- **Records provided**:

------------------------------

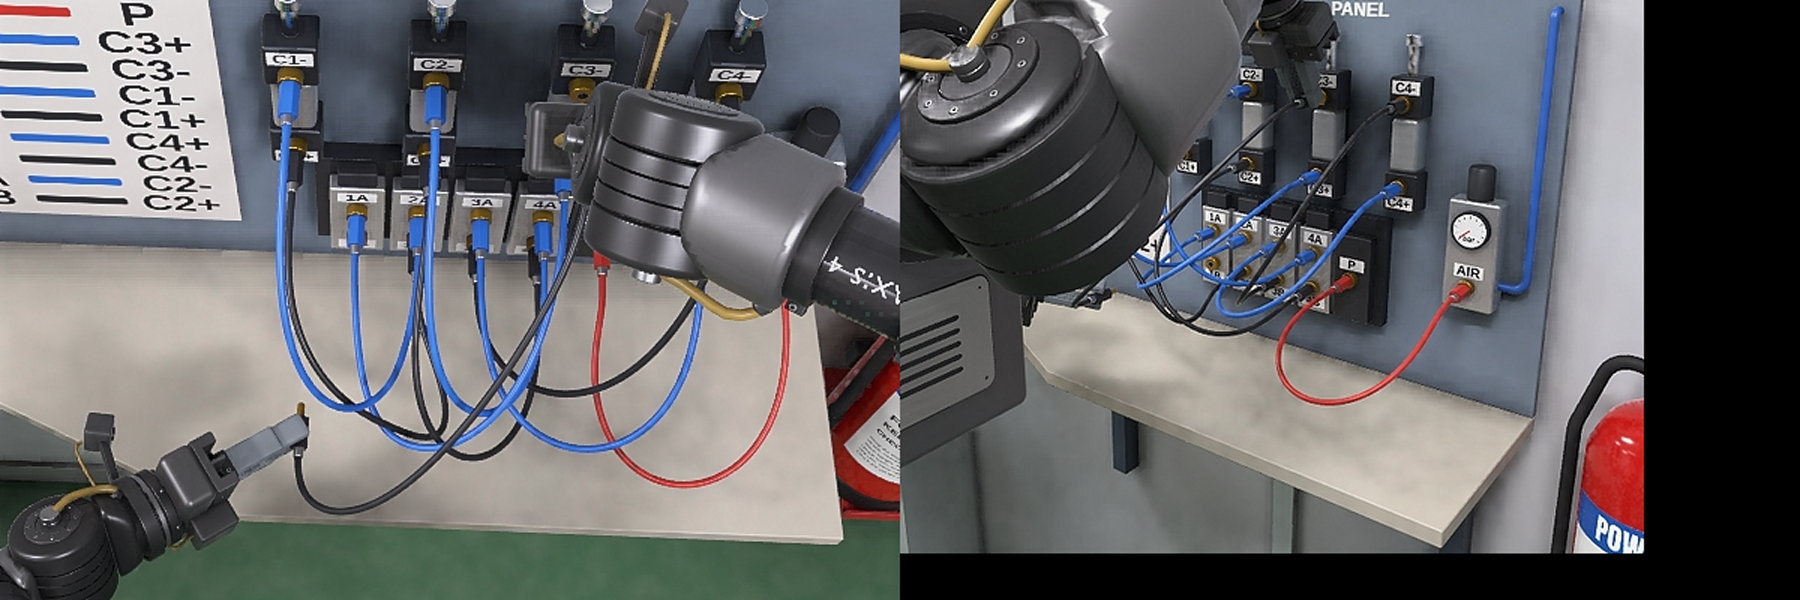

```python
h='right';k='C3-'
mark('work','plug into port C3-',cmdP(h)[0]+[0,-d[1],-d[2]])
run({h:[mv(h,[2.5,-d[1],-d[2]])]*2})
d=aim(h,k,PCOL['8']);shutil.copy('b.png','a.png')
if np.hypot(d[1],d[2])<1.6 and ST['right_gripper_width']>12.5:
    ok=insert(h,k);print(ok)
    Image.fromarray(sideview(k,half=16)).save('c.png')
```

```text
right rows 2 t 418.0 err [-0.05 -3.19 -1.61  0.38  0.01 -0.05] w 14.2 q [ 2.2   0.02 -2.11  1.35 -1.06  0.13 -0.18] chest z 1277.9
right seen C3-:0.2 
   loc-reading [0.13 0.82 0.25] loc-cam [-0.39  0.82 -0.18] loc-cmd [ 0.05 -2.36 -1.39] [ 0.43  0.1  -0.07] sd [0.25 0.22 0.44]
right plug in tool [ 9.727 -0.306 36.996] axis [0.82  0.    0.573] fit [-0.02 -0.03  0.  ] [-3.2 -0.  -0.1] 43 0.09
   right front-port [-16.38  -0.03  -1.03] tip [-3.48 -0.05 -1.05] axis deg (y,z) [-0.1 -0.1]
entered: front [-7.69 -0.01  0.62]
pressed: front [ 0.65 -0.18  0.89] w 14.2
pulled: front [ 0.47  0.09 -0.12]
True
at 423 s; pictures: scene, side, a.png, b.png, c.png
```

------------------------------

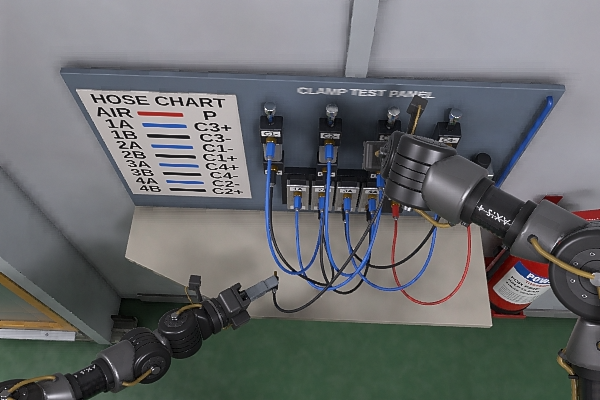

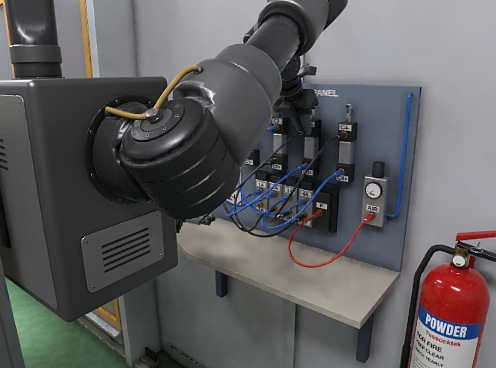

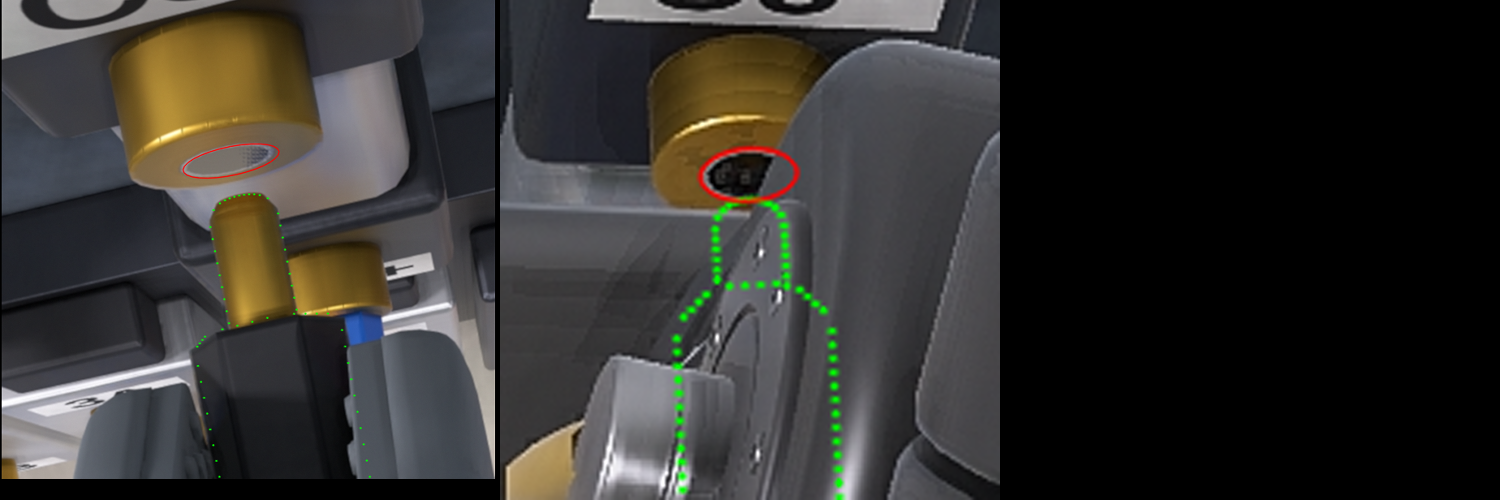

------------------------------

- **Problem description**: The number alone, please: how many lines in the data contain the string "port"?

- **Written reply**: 2